小児外科と移植外科という再建外科領域を念頭に、臨床の場にフィードバックできるような研究を目指している。小児外科領域では、生命資源研究支援センターと共同で、胆道閉鎖症の病態に関する基礎的な研究を開始した他、小児悪性腫瘍に関する全国調査研究に参画している。移植領域では、肝臓及び小腸における虚血再灌流障害の病態解明や障害軽減を目標に、2光子励起レーザー顕微鏡を用いたreal timeかつin vivoでのマウス好中球の動態観察を行っている。また、熊本に多い神経難病であるFAP(家族性アミロイドポリニューロパシー)の患者由来のiPS細胞の樹立に関する研究や、悪性腫瘍に対する抗腫瘍免疫療法に関する研究、さらには移植後免疫応答の制御を行っていると考えられる制御性T細胞に関する基礎的臨床的な研究なども行っており、臨床課題を動機に移植に関連した幅広い研究を遂行している。

バックテーブルの保存液内にある、切除された肝外側区域グラフト。この後レシピエントに移植される。

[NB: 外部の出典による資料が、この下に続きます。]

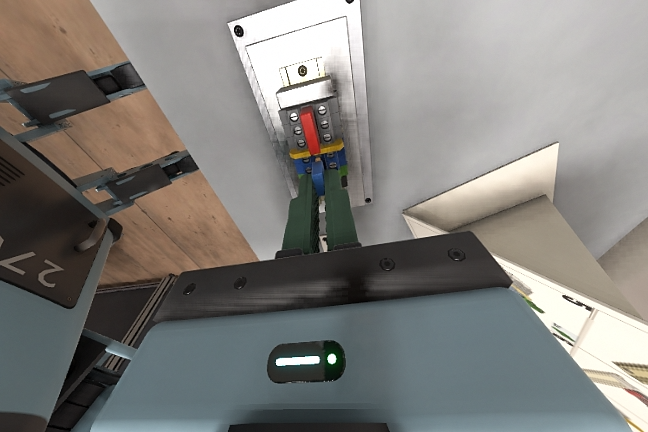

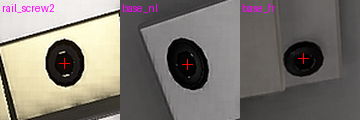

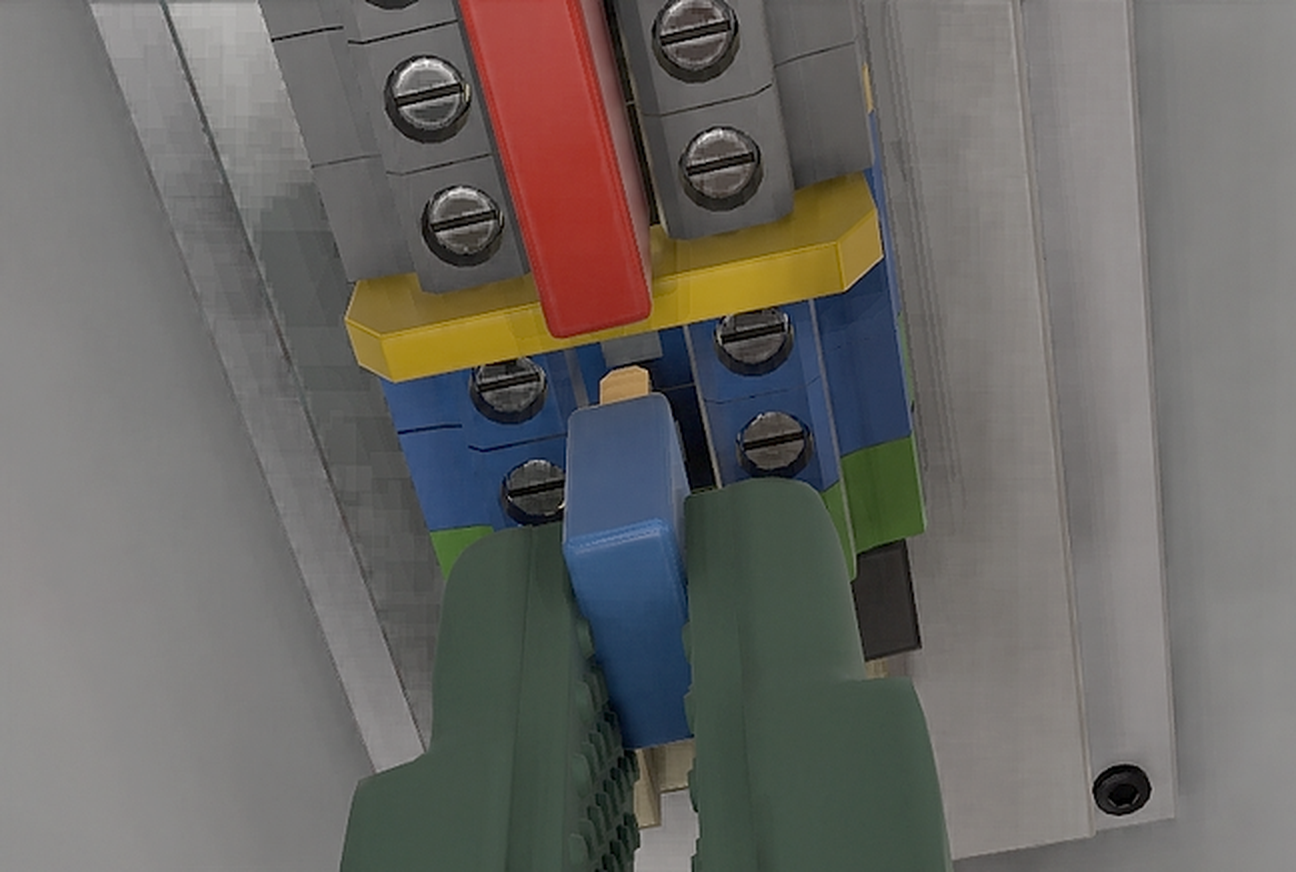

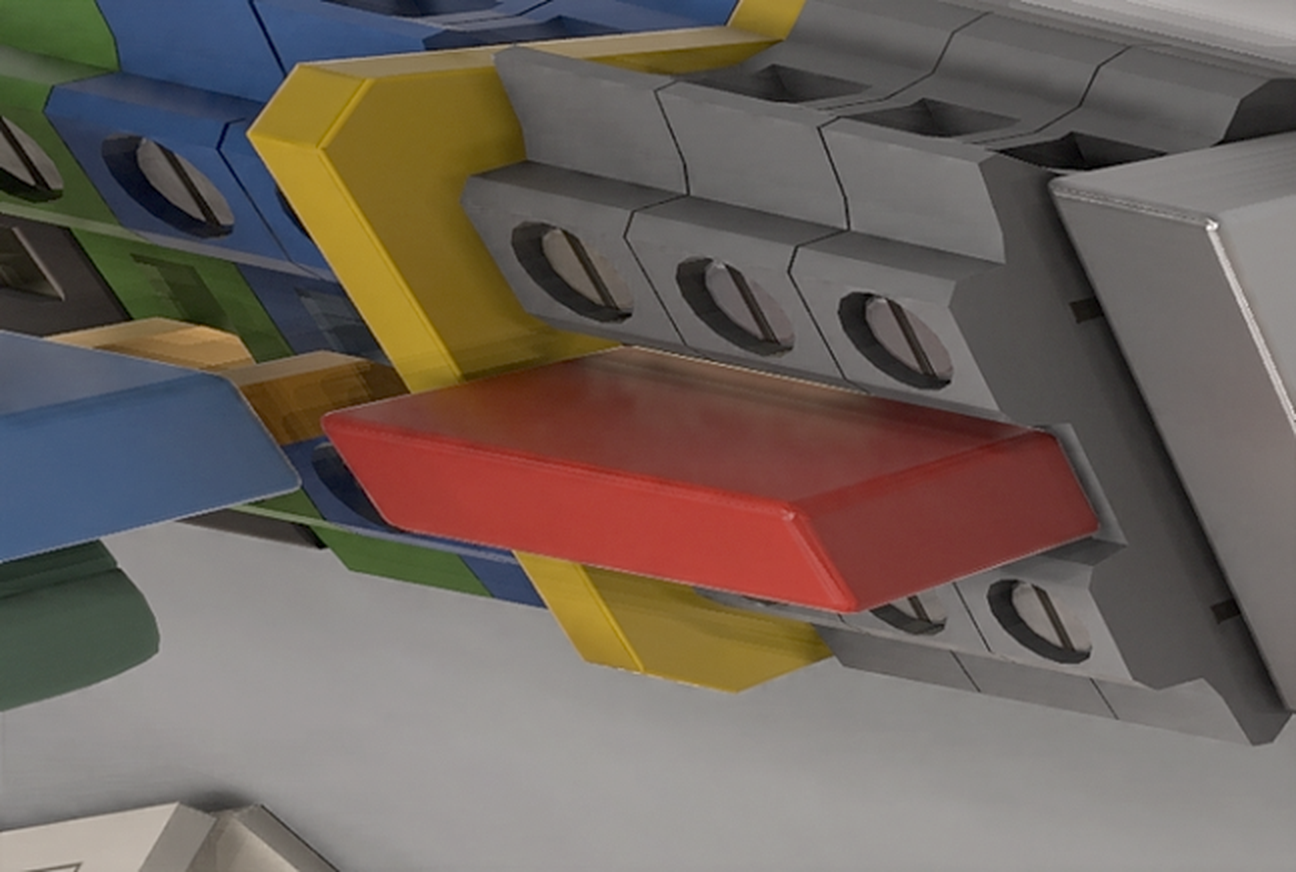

The picture of the lateral segment liver graft on the back table, which will be implanted in the recipient

The research we intend to conduct has a translational potential in the field of pediatric surgery and organ transplantation. Biliary atresia is one of our targets to disclose the mechanism and progression, in cooperation with basic research groups. In organ transplantation research field, to investigate the mechanism of ischemia reperfusion injury of liver and small intestine, we successfully use two-photon laser scanning microscopy for intravital imaging of real-time neutrophil recruitment. Also, the studies of generating FAP-specific iPS cells, cancer immunotherapy by utilizing macrophages from human iPS cells and elucidating dynamics of regulatory T lymphocytes which modulate immunological response are now ongoing. These are originated from the clinical problems to be overcome.